HD 136138

Observation data Epoch J2000.0 Equinox ICRS
- Constellation: Serpens
- Right ascension: 15^{h} 18^{m} 24.507^{s}
- Declination: +20° 34′ 21.95″
- Apparent magnitude (V): 5.68 + 15.3

Characteristics
- Evolutionary stage: Horizontal branch + white dwarf
- Spectral type: G8IIIa + DA1.7
- B−V color index: 0.972±0.004
- Variable type: Constant

Astrometry
- Radial velocity (R_{v}): −7.74±0.07 km/s
- Proper motion (μ): RA: −12.993 mas/yr Dec.: −22.380 mas/yr
- Parallax (π): 7.7902±0.2193 mas
- Distance: 420 ± 10 ly (128 ± 4 pc)
- Absolute magnitude (M_{V}): 0.65±0.15

Orbit
- Period (P): 506.45±0.18 d
- Semi-major axis (a): 4.14±0.52" (≥ 41.76±0.34 Gm)
- Eccentricity (e): 0.3353±0.0056
- Inclination (i): 42.9±6.7°
- Longitude of the node (Ω): 207.0±7.4°
- Periastron epoch (T): 2,453,240.3±1.3 MJD
- Argument of periastron (ω) (secondary): 35.0±1.4°
- Semi-amplitude (K_{1}) (primary): 6.340±0.044 km/s

Details

A
- Mass: 1.84±0.40 M_{☉}
- Radius: 10.3 R_{☉}
- Luminosity: 56.2 L_{☉}
- Surface gravity (log g): 2.68 cgs
- Temperature: 4,960±100 K
- Metallicity [Fe/H]: −0.08±0.09 dex
- Age: 1.45 Gyr

B
- Mass: 0.59±0.12 or 0.79±0.09 M_{☉}
- Surface gravity (log g): 8.25±0.15 cgs
- Temperature: 30,400±780 K
- Other designations: BD+21°2755, FK5 1400, GC 20575, HD 136138, HIP 74896, HR 5692, SAO 83755, WD 1516+207

Database references
- SIMBAD: data

= HD 136138 =

Star in the constellation Serpens

HD 136138, or HR 5692, is a binary star system in the Serpens Caput segment of the Serpens constellation. It has a golden hue like the Sun and is dimly visible to the naked eye with an apparent visual magnitude of 5.68; the light contribution from the companion is effectively negligible. This system is located at a distance of approximately 420 light years from the Sun based on parallax. It is drifting closer with a radial velocity of −7.7 km/s and has a proper motion of 23.5 mas·yr^{−1}.

The radial velocity variation of this star was reported by J. R. de Medeiros and M. Mayor in 1999, and it was confirmed as a binary by A. Frankowski and colleagues in 2007 using proper motion measurements. It is an unresolved, single-lined spectroscopic binary system with an orbital period of 506.45 days and an eccentricity (ovalness) of 0.335. Proper motion measurements allow an estimate of the orbital inclination angle as ~43°. Their semimajor axis is around 2.0 AU, or double the distance from the Earth to the Sun.

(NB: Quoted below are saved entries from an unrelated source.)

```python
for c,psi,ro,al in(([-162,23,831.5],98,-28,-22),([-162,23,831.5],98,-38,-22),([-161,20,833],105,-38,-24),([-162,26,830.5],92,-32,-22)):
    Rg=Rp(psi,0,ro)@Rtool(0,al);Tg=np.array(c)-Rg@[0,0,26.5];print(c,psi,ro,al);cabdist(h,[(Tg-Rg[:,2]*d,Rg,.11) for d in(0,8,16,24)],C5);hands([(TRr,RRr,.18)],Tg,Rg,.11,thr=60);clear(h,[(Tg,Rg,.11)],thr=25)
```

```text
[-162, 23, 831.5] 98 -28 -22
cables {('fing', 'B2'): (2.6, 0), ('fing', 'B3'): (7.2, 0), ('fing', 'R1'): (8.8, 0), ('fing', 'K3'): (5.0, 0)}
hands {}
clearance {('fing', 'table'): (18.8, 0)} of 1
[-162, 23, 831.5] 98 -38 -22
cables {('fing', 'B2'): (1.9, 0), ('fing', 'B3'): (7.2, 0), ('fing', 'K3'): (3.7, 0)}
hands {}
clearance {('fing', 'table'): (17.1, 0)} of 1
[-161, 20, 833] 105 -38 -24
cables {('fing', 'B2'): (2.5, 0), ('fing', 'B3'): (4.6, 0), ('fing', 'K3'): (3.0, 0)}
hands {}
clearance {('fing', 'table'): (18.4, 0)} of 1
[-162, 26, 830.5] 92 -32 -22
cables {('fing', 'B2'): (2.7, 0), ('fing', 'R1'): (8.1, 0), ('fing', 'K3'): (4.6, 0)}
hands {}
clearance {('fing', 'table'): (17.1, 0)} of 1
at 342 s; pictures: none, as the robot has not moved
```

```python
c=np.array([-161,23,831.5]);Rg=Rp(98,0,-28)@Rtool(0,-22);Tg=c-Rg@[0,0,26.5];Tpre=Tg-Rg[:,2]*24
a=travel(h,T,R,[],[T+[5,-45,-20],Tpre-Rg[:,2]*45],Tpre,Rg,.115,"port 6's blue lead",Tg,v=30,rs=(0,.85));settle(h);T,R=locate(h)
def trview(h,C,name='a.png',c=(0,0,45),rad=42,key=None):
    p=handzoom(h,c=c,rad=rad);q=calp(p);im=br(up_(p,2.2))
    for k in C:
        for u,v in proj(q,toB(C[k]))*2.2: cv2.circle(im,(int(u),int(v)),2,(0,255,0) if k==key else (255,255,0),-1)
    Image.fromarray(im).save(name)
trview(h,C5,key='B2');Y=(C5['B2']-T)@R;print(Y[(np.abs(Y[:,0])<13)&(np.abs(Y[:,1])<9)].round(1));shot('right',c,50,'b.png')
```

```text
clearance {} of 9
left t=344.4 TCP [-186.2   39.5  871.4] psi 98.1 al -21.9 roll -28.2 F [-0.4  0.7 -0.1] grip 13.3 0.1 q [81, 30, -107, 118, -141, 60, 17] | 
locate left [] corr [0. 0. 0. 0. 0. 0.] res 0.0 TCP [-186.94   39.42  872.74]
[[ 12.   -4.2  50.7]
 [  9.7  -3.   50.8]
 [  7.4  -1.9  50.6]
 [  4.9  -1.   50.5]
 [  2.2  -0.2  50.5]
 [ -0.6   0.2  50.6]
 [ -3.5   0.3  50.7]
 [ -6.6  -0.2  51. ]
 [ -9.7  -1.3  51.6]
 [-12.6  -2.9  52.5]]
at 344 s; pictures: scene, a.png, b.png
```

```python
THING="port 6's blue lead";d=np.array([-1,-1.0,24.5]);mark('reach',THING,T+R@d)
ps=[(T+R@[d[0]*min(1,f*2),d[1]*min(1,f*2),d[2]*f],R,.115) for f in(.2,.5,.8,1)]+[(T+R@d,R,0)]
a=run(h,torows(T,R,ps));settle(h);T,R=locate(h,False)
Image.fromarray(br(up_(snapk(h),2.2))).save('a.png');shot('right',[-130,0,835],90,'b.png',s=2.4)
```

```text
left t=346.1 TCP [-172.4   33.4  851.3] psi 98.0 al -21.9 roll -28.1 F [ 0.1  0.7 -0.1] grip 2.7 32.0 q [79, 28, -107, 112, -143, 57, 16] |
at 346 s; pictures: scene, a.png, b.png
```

The stellar classification of the primary component is G8IIIa, indicating this is a evolved G-type giant star that has exhausted the supply of hydrogen at its core. It is a red clump giant that is generating energy through core helium fusion. There is some ambiguous evidence for this being a mild barium star of class Ba0.3, with the spectra showing marginal overabundances of s-process elements. A low level of X-ray emission has been detected, which appears to be coming from the star's corona.

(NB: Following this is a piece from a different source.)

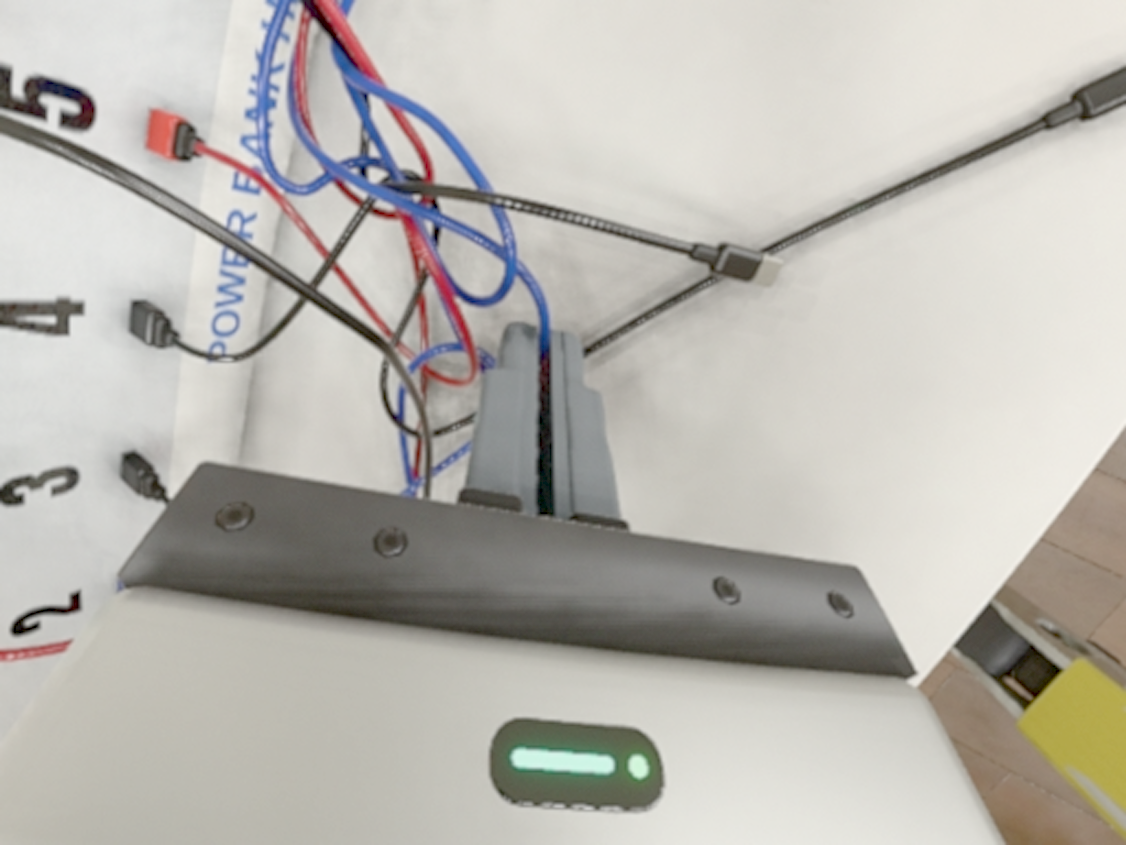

The high level of ultraviolet flux coming from this system strongly suggests the companion is a compact white dwarf. Mass estimates put it in the range of 0.6 to 0.8 times the mass of the Sun, and the temperature is around 30,400 K. It is possible that the earlier evolution of this component contaminated its partner with s-process elements, although the resulting interaction should have circularized the orbit to some degree. The dwarf has a visual magnitude of 15.3 and a hydrogen-dominated atmospheric class of DA1.7.